The second-century Christian apologist Justin Martyr mentions a popular obsession with Asclepius among his contemporaries, saying: “When the Devil brings forward Asclepius as the raiser of the dead and healer of all diseases, may I not say that in this matter likewise, he has imitated the prophecies about Christ?” (Justin Martyr, Dialogue with Trypho, the Jew, 69)

Likewise, in a statement attributed to the second-century Jewish sage, Rabbi Akiva, we read: “Once Akiva was asked to explain why persons afflicted with disease sometimes returned cured from a pilgrimage to the shrine of an idol, though it was surely powerless.” (Babylonian Talmud, Avodah Zarah 55a)

The Pool of Bethesda (Asclepion in Jerusalem branch) was probably part of the Hellenization of Jerusalem, along with several other important projects which included a Roman theater and a Roman bathhouse. It is probably in reference to such Hellenization of Jerusalem that Qumranite Jewish devotees (Essenes were the main opponents of the Pharisees), in their commentary on the Prophet Nahum, wrote: “Jerusalem… had become a dwelling for the wicked ones of the Gentiles…” (4QpNah)


In that case, the pool of Bethesda (“house of mercy” in Hebrew) may not have been a Jewish site at all, but may rather have been a Greek Asclepion-affiliated facility.

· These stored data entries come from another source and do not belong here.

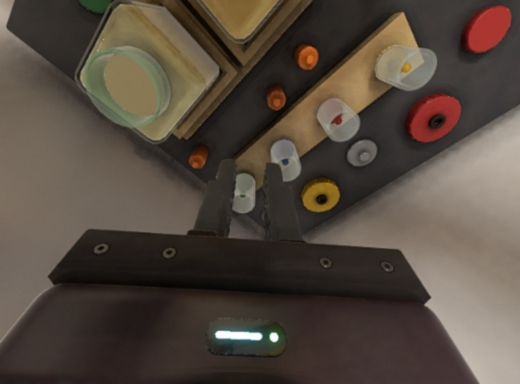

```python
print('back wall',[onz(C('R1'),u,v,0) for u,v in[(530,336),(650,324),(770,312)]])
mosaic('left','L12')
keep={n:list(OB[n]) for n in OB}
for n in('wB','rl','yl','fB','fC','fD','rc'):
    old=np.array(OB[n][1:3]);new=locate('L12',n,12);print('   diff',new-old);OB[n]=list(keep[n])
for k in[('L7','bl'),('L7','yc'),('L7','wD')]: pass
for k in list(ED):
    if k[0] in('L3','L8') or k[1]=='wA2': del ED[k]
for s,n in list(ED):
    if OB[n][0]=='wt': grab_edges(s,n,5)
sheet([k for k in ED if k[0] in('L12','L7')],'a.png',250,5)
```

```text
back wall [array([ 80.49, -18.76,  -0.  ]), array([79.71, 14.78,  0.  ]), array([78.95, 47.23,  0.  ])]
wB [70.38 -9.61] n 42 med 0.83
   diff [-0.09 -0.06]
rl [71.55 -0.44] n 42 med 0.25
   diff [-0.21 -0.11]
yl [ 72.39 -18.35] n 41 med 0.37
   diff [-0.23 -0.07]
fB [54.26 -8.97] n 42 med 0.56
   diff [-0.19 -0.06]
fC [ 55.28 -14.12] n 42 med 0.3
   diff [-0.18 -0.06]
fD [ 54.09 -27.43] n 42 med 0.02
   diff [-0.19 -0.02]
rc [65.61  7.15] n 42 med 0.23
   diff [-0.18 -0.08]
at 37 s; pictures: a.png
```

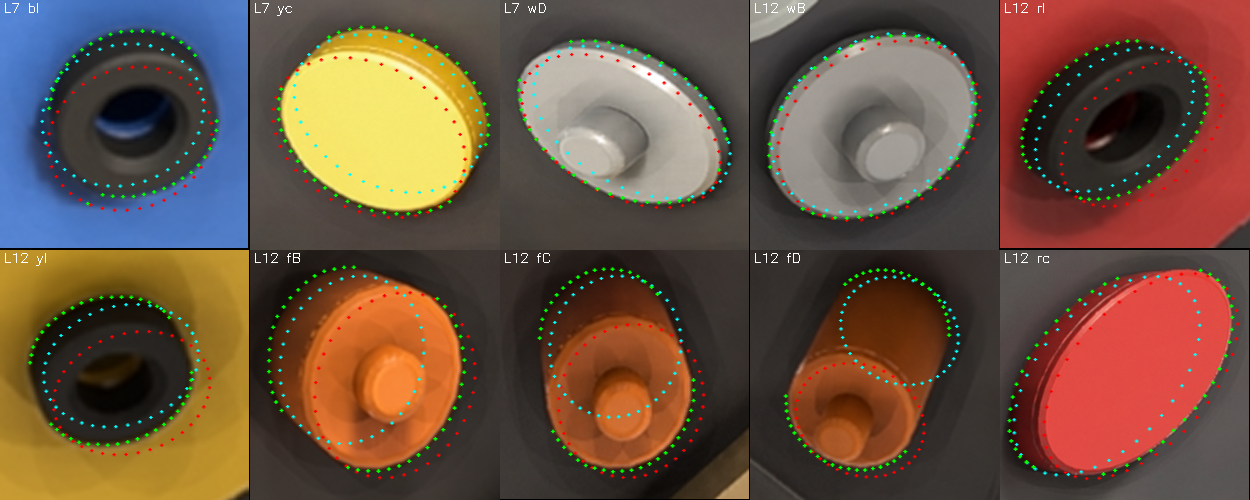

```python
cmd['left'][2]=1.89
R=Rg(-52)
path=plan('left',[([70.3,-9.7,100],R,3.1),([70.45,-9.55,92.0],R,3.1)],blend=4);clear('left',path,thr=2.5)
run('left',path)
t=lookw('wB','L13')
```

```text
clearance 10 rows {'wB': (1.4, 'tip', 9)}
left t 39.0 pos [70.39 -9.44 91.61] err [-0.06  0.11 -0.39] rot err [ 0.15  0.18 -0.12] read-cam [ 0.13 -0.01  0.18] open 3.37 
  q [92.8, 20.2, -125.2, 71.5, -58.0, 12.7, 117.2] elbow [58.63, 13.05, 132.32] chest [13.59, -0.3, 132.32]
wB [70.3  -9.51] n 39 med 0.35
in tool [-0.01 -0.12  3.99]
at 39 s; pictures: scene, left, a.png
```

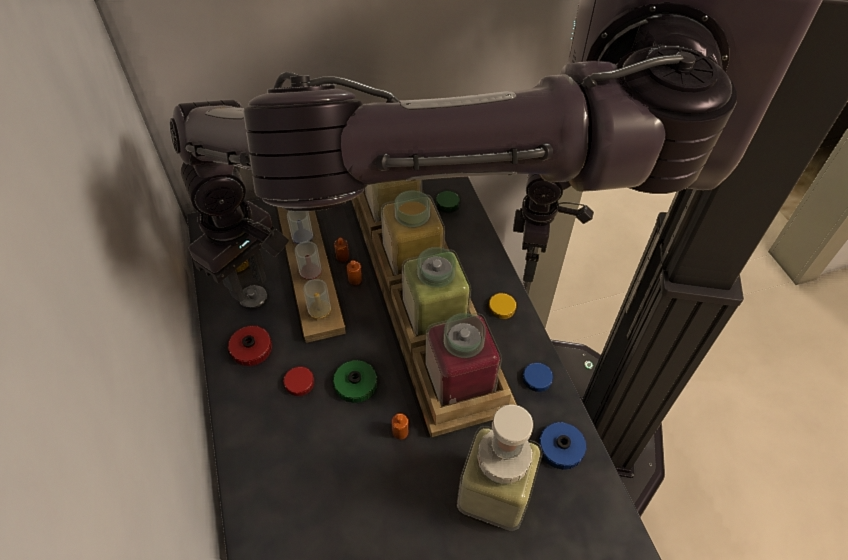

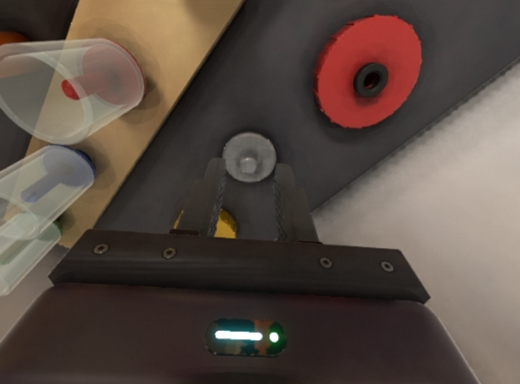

It is very important to notice that in the healing recorded in chapter five of John’s Gospel, Jesus does not command the one He healed to wash himself in the pool (of Bethesda), while in the story of the healing of the blind man in chapter nine, he did issue a direct command to go and wash at the pool of Siloam. (Jn. 9:6-7) It, therefore, appears that while the pool of Bethesda was a pagan place (an Asclepion), the pool of Siloam was indeed connected with the Jerusalem Temple.


But what about the part of the text (included in some manuscripts) that mentions an angel of the Lord stirring the waters?


[… waiting for the moving of the waters; for an angel of the Lord went down at certain seasons into the pool and stirred up the water; whoever then first, after the stirring up of the water, stepped in was made well from whatever disease with which he was afflicted.]


It seems that some Christian copyist, unfamiliar with the cult of Asclepius and the Pool of Bethesda’s affiliation with it, added the explanation about an angel of the Lord stirring up the waters in an attempt to clarify things for his readers. All of our earliest manuscripts omit this verse.

While trying to help his readers, the scribe, unfortunately, sent all subsequent generations of readers in the wrong interpretive direction, missing the whole point of the story.